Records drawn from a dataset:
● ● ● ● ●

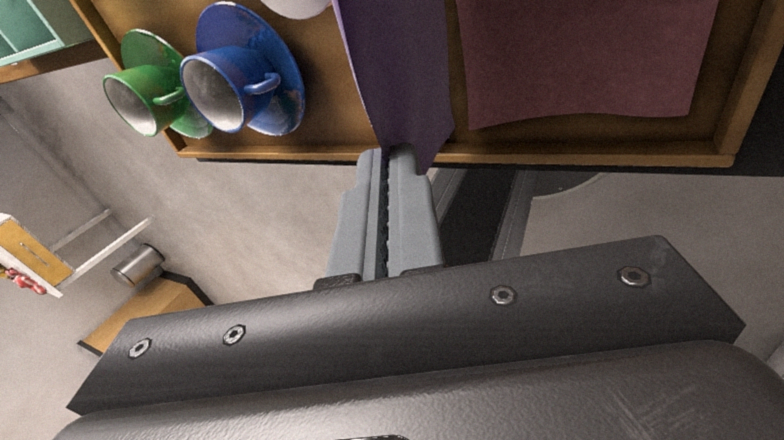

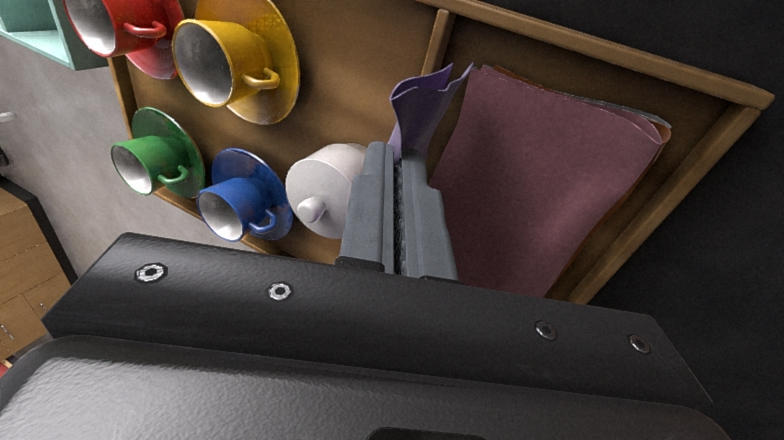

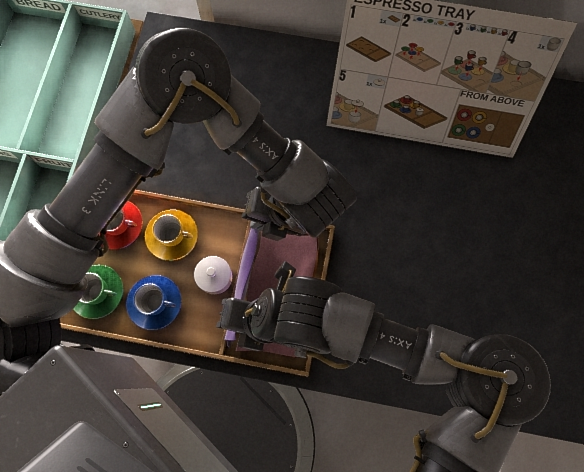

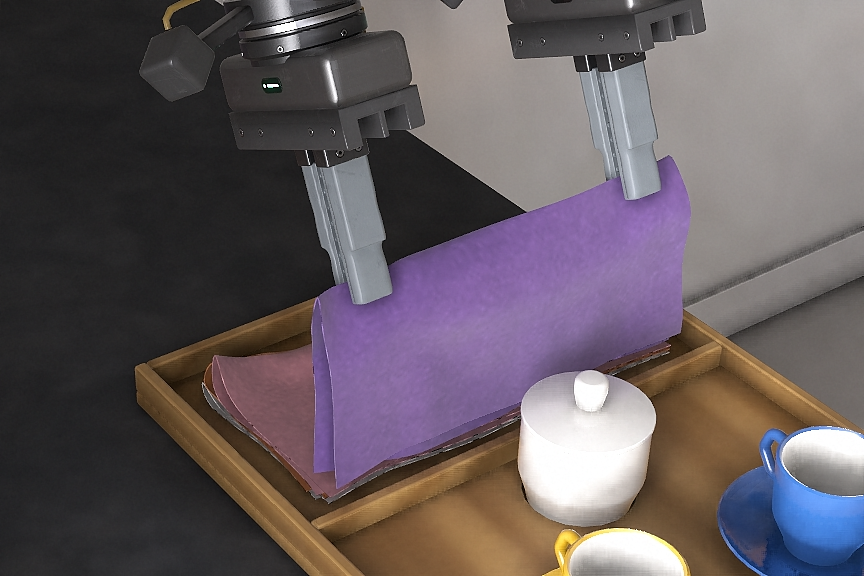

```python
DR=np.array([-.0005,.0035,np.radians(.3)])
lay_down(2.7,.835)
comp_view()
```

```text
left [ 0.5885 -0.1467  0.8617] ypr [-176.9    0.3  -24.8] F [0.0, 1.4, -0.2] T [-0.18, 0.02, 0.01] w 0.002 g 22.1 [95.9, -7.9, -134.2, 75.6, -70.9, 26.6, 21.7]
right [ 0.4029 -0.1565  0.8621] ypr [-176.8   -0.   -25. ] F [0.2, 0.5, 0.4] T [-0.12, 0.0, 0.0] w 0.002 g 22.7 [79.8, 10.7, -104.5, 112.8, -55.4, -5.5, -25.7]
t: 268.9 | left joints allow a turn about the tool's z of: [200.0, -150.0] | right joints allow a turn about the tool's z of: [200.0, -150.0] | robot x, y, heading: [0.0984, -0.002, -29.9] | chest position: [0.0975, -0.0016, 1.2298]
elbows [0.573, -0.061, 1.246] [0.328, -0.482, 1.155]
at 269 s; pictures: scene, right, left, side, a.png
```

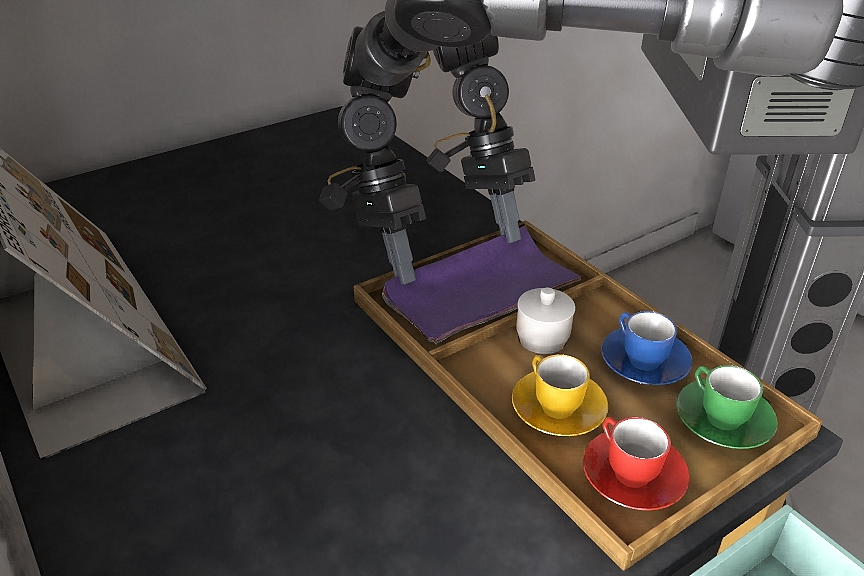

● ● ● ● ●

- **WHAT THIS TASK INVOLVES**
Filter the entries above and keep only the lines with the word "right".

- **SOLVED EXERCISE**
right [ 0.4029 -0.1565  0.8621] ypr [-176.8   -0.   -25. ] F [0.2, 0.5, 0.4] T [-0.12, 0.0, 0.0] w 0.002 g 22.7 [79.8, 10.7, -104.5, 112.8, -55.4, -5.5, -25.7]
t: 268.9 | left joints allow a turn about the tool's z of: [200.0, -150.0] | right joints allow a turn about the tool's z of: [200.0, -150.0] | robot x, y, heading: [0.0984, -0.002, -29.9] | chest position: [0.0975, -0.0016, 1.2298]
at 269 s; pictures: scene, right, left, side, a.png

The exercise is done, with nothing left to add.